CBDやCBDオイルは、NSAIDs(非ステロイド性抗炎症薬)などの鎮痛薬が効きにくかったり、長期間服用することで副作用の心配があったりする疼痛に使用されることが期待されています。

GABAA受容体

GABAは心身にリラックスをもたらす抑制性の神経伝達物質であり、ストレスや不安、睡眠などに関わっています。GABAA受容体に作用する一般の処方薬ではデパス(エチゾラム)が広く知られています。デパスは睡眠薬や抗不安薬として多くの診療科で処方され、正しく服用すれば効果の高い薬ではありますが、乱用や強い副作用、激しい離脱症状など様々な問題を抱えている薬です。

CBDやCBDオイルはこのデパスの代わりとして睡眠障害や不安などの症状を改善できるのではないかと考えられています。

アデノシンA2A受容体

アデノシンは体内でエネルギー(アデノシン三リン酸)が分解された後にできる物質で通称「エネルギーの燃えかす」です。エネルギーを使うことで脳内に蓄積されるアデノシンは、アデノシンA2A受容体と結合すると睡眠中枢に働きかけて深い眠りをもたらしします。

アデノシンの役割は睡眠改善だけでなく、抗炎症作用や血管拡張作用、細胞や組織を傷害から保護する作用などもあります。また、脳梗塞や脳挫傷(脳の打撲)などの脳の障害において脳を保護する重要な役割もあります。前述したECSはアデノシンの分泌にも関わっています。内因性カンナビノイドであるAEAは、アデノシンの分泌量を増加させることがわかっていますが、その正確なメカニズムの全貌はまだ解明されていません。現段階では、脳の前脳基底部にあるCB1を活性化するとアデノシンの分泌量を増加させることが報告されています。しかし、アデノシンはすぐに代謝される特性があり、アデノシンが多く分泌されて濃度が高くなるだけでは短時間でその効果は消失します。CBDは、アデノシンA2A受容体を活性化することでアデノシンの受容体への作用を促進すると同時に、細胞に取り込まれて一気に代謝されてしまうことを阻害する作用があります。

AEAやCBDのこれらの作用により、長時間アデノシンを効率良く脳内で利用することができると考えられています。

CB1やCB2以外のGPCR

上の項目でも解説したGPCRは、CB1やCB2以外にも数多くの種類が体内に存在し、それらにもCBDが作用する可能性が高いとされています。

GPCRはまだ多くの研究を必要とする分野ではありますが、その中でGPR55はすでに第3のカンナビノイド受容体とも言われています。GPRとは上で解説したGタンパク質を意味します。GPR55にはTHCはアゴニストとして、CBDはインバース・アゴニストもしくはアゴニストとして作用することがわかっています。GPR55が関わる疾患の中で、特に関心が高いのはがんの治療でしょうか。がん細胞にGPR55が多く発現するとがん細胞の増殖に繋がるとされており、GPR55は治療の核となるのではないかと注目されています。GPR55に対してインバース・アゴニスト(アンタゴニスト)として働きかけるCBDにも抗がん作用があると考えられるのも自然なことです。

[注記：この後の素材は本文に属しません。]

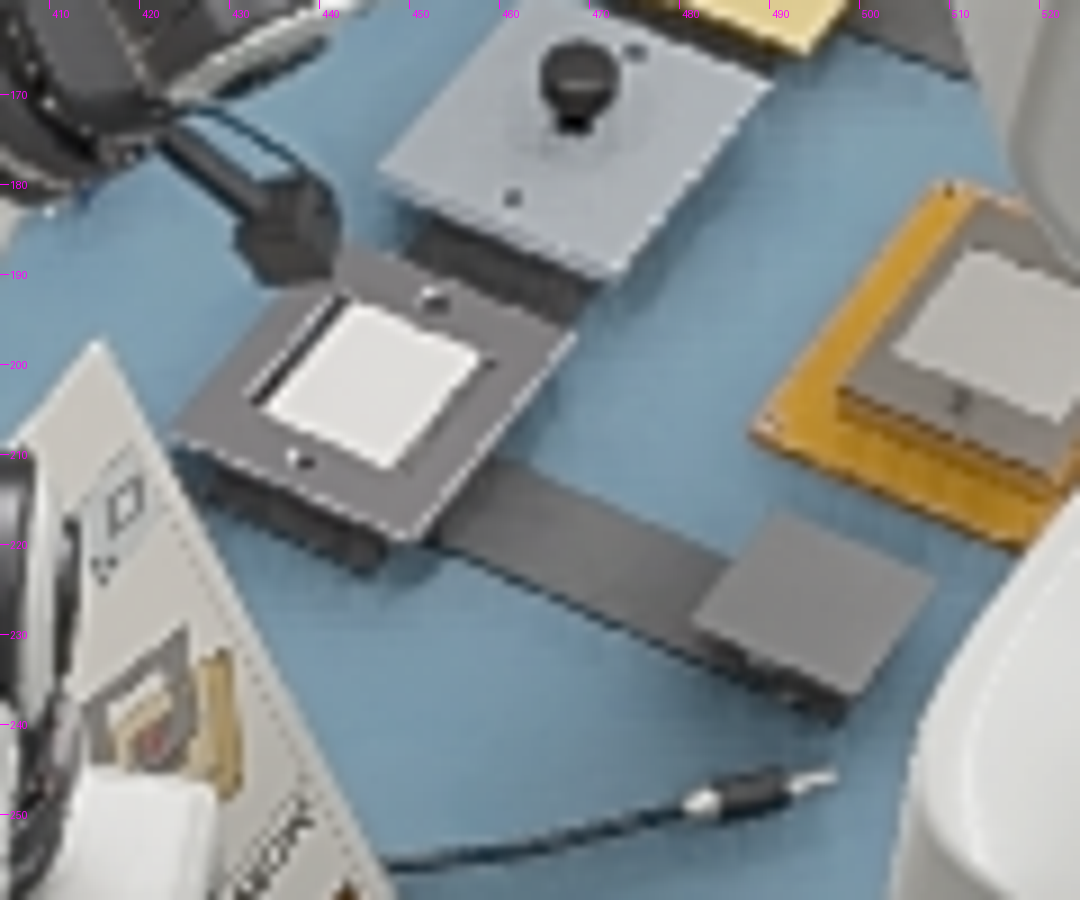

現段階では、抗がん剤とCBDとの組み合わせでGPR55を持つがん細胞の縮小に成功したことが報告されています。また、他のGPCRではGPR18もカンナビノイド受容体としての性質があるのではないかと考えられています。更に、現段階ではアブノーマル・カンナビジオール(通常のCBDと同じ元素を持つが構造が違う)やAEAによって活性化することがわかっています。